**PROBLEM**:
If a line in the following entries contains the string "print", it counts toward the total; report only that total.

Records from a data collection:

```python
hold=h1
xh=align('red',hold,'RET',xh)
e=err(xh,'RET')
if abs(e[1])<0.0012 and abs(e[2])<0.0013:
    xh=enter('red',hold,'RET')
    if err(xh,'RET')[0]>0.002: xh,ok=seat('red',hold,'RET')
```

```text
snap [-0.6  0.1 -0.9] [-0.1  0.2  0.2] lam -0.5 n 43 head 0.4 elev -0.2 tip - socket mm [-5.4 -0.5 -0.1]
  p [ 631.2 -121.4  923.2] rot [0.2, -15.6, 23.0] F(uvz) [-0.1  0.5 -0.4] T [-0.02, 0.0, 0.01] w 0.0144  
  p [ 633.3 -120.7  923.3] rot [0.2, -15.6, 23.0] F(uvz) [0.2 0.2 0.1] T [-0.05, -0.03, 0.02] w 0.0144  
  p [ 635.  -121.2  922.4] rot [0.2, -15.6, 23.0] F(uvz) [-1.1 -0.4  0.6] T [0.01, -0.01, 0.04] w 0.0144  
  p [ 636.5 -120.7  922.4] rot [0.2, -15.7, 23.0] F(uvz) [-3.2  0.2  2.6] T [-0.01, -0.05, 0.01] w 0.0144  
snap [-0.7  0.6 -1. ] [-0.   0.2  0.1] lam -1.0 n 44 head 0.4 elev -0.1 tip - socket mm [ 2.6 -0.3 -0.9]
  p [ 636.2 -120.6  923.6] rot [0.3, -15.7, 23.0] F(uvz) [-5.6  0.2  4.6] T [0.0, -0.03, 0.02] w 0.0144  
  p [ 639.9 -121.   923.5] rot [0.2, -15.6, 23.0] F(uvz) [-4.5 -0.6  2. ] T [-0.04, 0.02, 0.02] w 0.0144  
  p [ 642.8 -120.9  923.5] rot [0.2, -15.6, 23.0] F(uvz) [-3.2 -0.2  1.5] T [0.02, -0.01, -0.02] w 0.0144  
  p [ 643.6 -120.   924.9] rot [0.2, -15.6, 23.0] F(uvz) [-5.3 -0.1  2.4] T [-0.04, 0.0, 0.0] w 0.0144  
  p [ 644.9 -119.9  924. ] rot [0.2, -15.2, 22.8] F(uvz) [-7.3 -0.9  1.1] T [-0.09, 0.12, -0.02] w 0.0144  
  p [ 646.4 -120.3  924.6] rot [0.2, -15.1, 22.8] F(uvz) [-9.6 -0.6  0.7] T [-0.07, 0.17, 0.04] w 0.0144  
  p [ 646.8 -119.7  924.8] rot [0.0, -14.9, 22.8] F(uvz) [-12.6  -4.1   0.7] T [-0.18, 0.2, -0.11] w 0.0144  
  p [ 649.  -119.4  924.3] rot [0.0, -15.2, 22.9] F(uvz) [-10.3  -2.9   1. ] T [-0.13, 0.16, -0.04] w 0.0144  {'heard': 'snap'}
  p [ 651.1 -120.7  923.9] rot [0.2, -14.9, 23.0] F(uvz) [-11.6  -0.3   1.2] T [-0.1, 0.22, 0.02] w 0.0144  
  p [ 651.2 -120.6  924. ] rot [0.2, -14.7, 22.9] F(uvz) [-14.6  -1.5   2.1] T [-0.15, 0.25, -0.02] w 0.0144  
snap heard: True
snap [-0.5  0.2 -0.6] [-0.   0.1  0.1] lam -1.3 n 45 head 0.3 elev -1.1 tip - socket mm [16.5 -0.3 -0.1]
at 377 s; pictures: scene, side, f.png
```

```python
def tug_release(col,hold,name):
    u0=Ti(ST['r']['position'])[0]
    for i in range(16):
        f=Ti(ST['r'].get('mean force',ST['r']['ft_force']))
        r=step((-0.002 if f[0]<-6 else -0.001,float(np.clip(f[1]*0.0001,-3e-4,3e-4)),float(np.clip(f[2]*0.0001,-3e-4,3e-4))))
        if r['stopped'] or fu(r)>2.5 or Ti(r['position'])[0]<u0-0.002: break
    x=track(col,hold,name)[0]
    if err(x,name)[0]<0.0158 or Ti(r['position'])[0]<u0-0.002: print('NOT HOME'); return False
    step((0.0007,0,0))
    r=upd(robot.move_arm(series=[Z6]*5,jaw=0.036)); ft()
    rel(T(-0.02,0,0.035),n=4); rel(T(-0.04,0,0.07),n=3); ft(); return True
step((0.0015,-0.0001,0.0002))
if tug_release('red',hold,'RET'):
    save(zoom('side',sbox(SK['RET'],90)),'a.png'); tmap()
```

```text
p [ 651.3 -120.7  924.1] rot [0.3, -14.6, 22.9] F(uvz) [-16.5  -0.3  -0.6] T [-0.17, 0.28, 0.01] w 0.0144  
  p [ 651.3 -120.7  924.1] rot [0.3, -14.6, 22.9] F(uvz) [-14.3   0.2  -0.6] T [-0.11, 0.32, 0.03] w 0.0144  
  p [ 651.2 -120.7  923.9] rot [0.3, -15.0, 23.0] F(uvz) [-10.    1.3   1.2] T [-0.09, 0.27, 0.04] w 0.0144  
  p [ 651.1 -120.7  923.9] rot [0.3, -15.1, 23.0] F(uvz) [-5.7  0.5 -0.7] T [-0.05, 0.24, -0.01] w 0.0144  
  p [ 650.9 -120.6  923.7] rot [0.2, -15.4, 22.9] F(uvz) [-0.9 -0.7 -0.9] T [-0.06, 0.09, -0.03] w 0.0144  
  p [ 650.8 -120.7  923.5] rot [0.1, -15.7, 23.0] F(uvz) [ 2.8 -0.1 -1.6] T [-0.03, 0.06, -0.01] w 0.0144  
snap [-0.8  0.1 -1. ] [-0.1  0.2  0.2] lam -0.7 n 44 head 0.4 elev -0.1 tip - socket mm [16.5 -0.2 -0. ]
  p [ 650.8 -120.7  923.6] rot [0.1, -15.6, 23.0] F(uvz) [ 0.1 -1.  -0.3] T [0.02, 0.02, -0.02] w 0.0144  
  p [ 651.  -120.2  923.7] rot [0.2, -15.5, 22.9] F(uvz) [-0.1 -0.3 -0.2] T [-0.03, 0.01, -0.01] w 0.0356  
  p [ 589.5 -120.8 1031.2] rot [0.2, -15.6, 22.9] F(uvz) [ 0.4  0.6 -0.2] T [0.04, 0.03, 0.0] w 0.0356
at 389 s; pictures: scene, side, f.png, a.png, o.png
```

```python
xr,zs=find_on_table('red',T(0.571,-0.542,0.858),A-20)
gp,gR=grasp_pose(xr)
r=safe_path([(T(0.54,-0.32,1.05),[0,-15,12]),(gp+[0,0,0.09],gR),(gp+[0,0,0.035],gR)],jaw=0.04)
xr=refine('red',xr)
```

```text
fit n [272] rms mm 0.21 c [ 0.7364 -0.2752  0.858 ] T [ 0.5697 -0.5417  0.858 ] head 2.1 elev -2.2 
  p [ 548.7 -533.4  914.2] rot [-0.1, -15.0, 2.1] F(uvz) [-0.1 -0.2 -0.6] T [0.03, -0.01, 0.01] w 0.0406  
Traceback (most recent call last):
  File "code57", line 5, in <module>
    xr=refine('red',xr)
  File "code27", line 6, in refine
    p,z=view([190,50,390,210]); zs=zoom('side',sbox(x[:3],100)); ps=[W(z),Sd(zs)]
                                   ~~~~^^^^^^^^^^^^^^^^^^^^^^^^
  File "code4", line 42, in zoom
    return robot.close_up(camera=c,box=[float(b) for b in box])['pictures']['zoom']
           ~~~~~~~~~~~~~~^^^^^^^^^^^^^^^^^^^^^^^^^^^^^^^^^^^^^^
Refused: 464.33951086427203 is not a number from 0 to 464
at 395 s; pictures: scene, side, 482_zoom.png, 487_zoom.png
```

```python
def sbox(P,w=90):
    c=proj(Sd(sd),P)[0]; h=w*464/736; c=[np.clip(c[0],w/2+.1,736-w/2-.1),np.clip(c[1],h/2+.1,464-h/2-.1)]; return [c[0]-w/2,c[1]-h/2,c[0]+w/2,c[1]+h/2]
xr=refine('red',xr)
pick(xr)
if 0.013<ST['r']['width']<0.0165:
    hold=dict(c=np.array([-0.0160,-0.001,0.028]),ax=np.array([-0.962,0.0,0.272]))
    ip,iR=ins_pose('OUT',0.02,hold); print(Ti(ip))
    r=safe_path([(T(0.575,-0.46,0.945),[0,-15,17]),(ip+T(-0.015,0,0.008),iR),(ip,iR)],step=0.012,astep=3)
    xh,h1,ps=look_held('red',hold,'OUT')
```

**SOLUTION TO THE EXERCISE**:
2